While I applaud businesses and entrepreneurs who are willing to invest their own money in downtown Carson, rather than asking taxpayers to finance their redevelopment projects, I urge them to retain the historic character of our town. I write this after examining preliminary plans for the Capitol Mall “innovation district” project just north of the Carson Nugget.
According to developers, led by the Chicago-based MacCompany, the ambitious project includes a 150-room hotel, a companion tech conference center, two office structures, two parking garages, retail shops and bistros, “and an amenity-filled green space plaza for community gatherings.” At first glance, it looked a lot like the first draft of the old taxpayer-financed Nugget Project, which was decisively defeated at the polls in 2012. The difference is they’re not playing with our money this time around, and that’s a good thing.
What I don’t see in these preliminary plans, however, is any recognition of downtown Carson’s historic heritage.
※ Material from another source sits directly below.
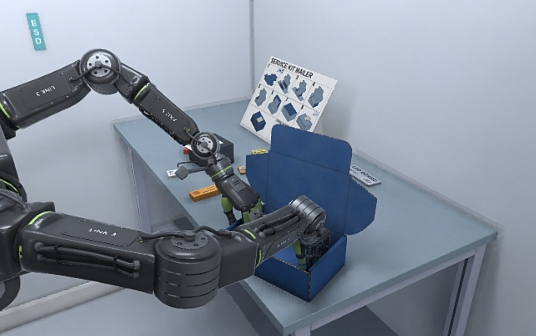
What I do see is upscale, yuppified development designed to attract young “millennial” shoppers and tourists. That’s all well and good but developers shouldn’t forget their core constituency – people who have lived and worked in Carson for more than 5 or 10 years.
Therefore, developers should ensure new buildings are compatible with local historic landmarks like the Capitol Building, the St. Charles Hotel, the Laxalt Building and the State Museum. Because the venerable Nugget is to be adjacent to the proposed Capitol Mall, it’s re-branding itself to appeal to a younger crowd. The casino’s popular coffee shop is now “The Eatery” featuring “healthy” food and it shares space with the new “Alatte” coffee and wine bar.
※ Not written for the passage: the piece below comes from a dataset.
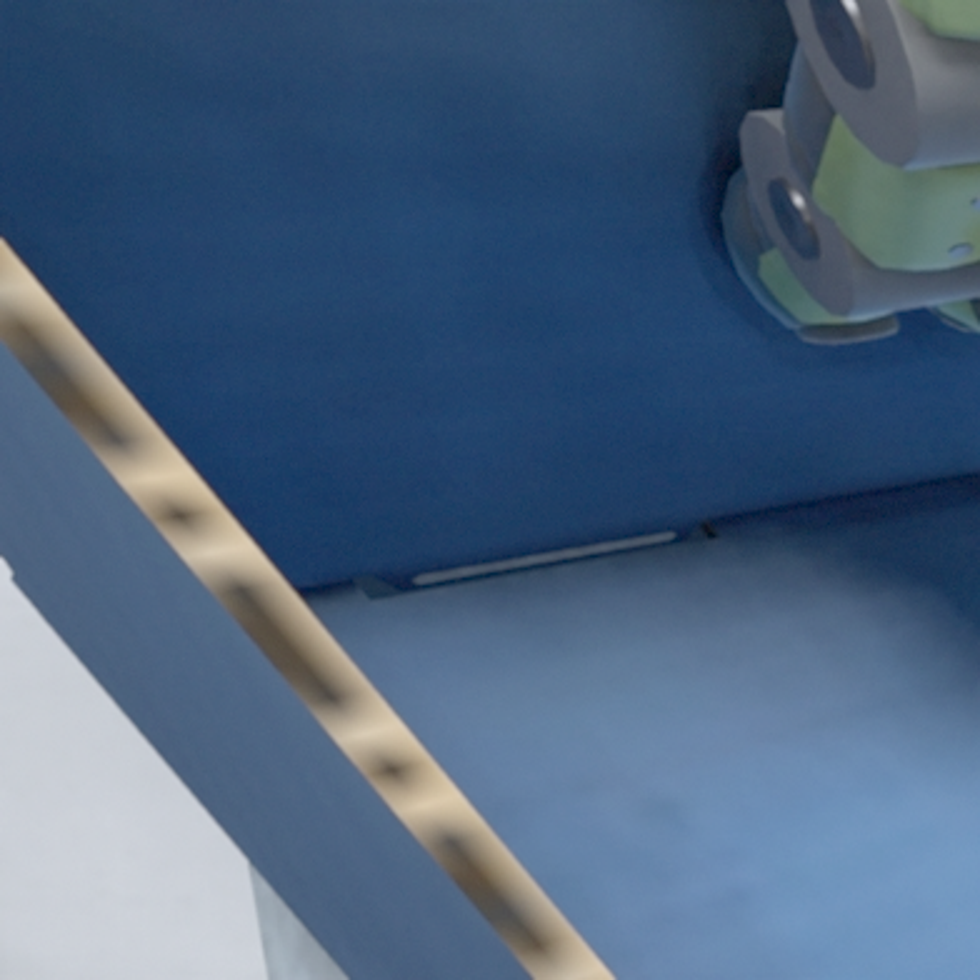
Apparently, “millennials” love kale, tofu and fancy cups of coffee.
“It’s exciting, it’s new and it’s centered on guest services,” said Nugget CEO Dean DiLullo. Of course I wish him well.
MacCompany’s local partners, City Supervisor Brad Bonkowski’s NAI Alliance and the Northern Nevada Development Authority (NNDA), should ensure the Chicago investors understand our local history and heritage and the importance of retaining the Old West character of downtown Carson. A cautionary note: There are those who want to turn downtown Carson into a pale replica of a pretentious Marin County “village.” I have news for those folks: Carson isn’t Sausalito and thankfully, is never going to be. As some of us old-timers like to say, We don’t care how you do it in California. Let’s just say no to the Californication of Carson City, even though some of our favorite people live over there.
Noted Nevada author and historian Stanley Paher, who recently published an elegant coffee table book titled “Nevadans, the Spirit of the Silver State,” has urged us to treasure our frontier heritage. “The state’s prosperity speaks for itself,” he wrote, “but Nevada’s heritage cannot protect itself from untoward invasion. We must forever embrace Nevada values, because they are tried and true.” Amen!
I hope local and out-of-town investors will keep Paher’s words in mind as they design and develop the ambitious Capitol Mall project in order to preserve the pioneer spirit of our historic capital city.
Guy W. Farmer has been a Carson City resident since 1962.